At one point in high school I learned Pascal, in college I then suffered for four years with Lisp (please don’t explain to me how awesome it is) and in my first job out of school I tinkered with the x486 BIOS and device drivers. I spent some time playing around with Borland C as well, although I never made much progress with that.

Motivation

Then I moved to the dark side (business school) and my days of writing code were behind me. My career has been exclusively in computers and the internet, and I’ve worked closely with software developers, but I didn’t sling the code myself. (Albeit recently I’ve done a considerable amount of scripting in Ruby and R.) Over the years as I followed the evolution of software development I often wondered if I still had the chops. So a few years ago, I decided to find out.

World of Warcraft
World of Warcraft

The idea was to build, once again, a 2D RPG. No single developer could ever build anything approaching the scale of a modern RPG, but perhaps a lone programmer could put together something “old school.” Since mobile was ‘hot’ and smaller devices seemed like they might lend themselves better to a slow, low-res 2D game, and Java was ‘everywhere’, I decided to go with Android. Having never developed in Java, or OO for that matter, or on any framework, in March 2013 I nevertheless signed myself up for a full-day “Introduction to Android” boot camp taught by the amazing Nathan Esquenazi and Tim Lee, founders of CodePath.

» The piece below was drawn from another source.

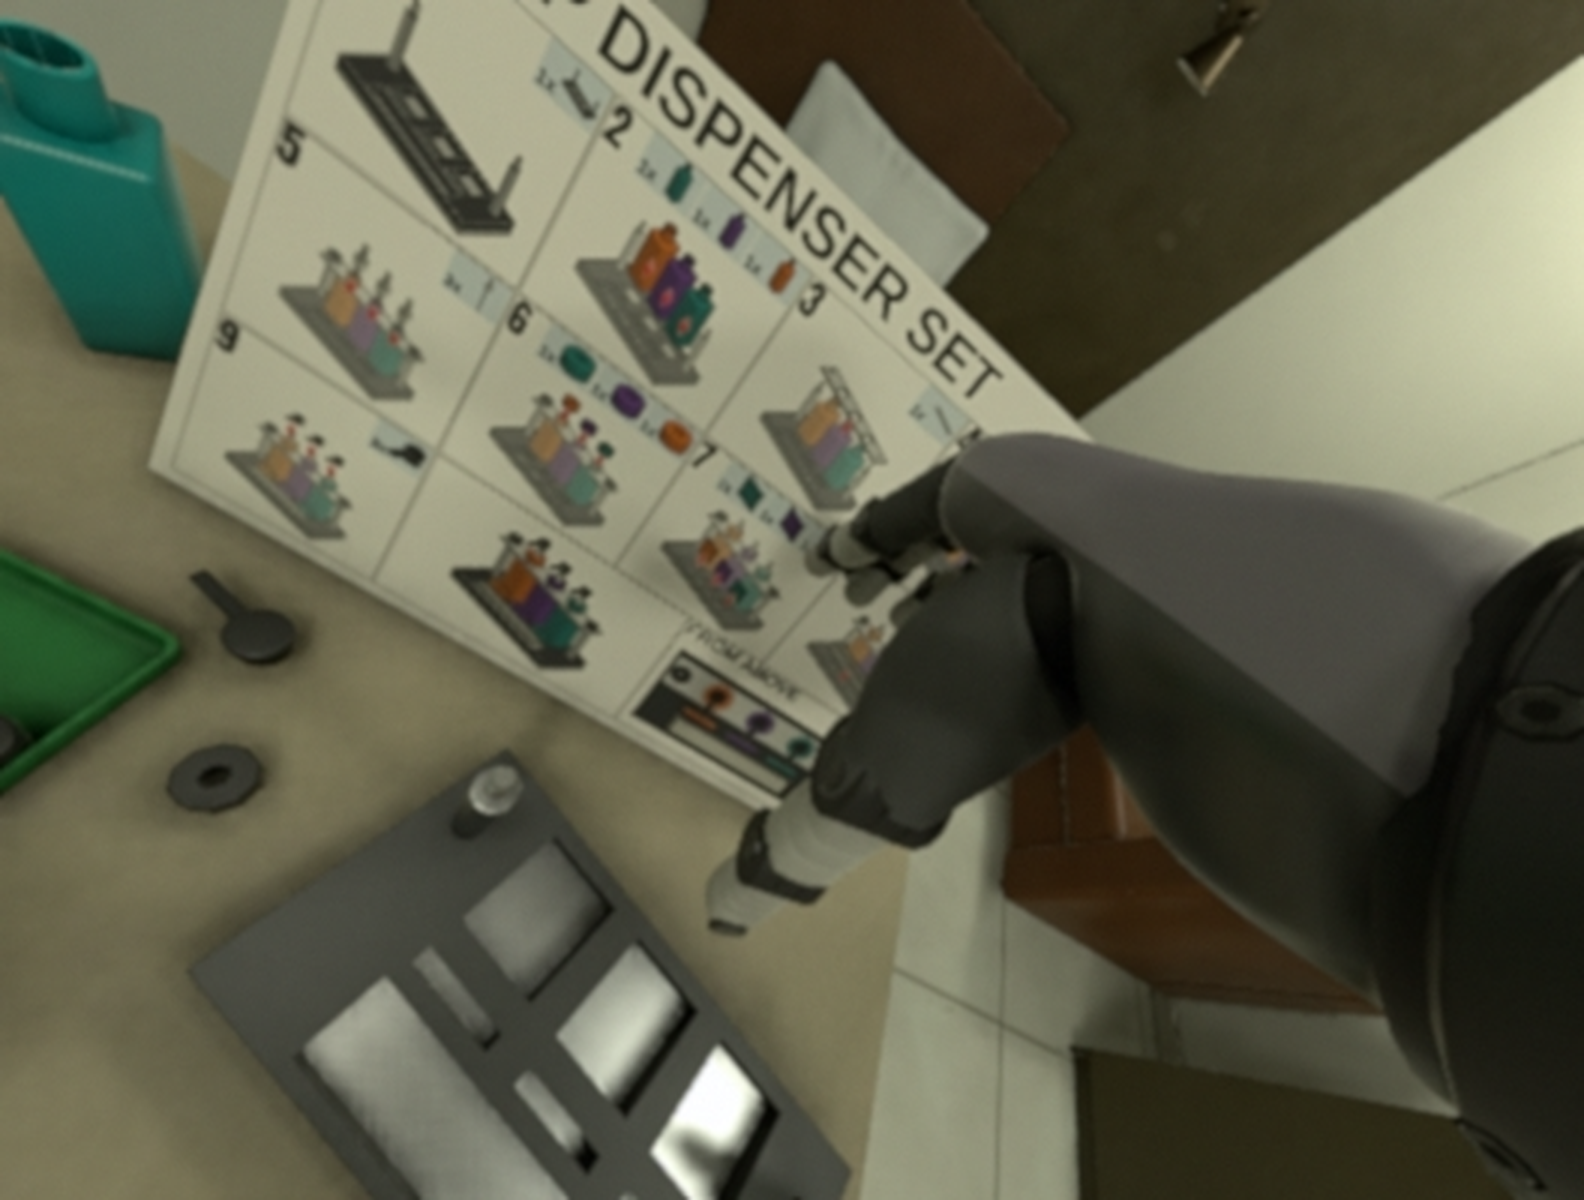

That was a very depressing day.

I understood nothing and left convinced that there was no way this would ever happen. Yet in my minuscule amount of free time I persisted. Nathan and Tim were nothing short of fantastic in coaching me along the way, for no other reason than their love for teaching people to write code. My Stack Overflow page views grew. (How did anyone ever do anything without SO?) My wife was amazingly supportive, as always. Teeny, tiny pieces started coming together bit by bit (pun intended) until one day, finally, I got “it.”

Perseverance

Today, 10+k lines of code later, I think I can legitimately say that I have what is beginning to approach a real game, that people might actually be able to play. It may not be coming soon, or perhaps even ever at this rate, but in a relatively bug-free manner you can create a character, move around, do some stuff, kill a few monsters and get wiped out yourself. Fun!

Mortal Wayfare is not publicly available, but this website was put together a couple days ago to share (the very slow) progress and invite a few patient, understanding friends to Alpha test. Check out the Forum and come back periodically for updates. Perhaps one day we’ll meet in the Google Play Store.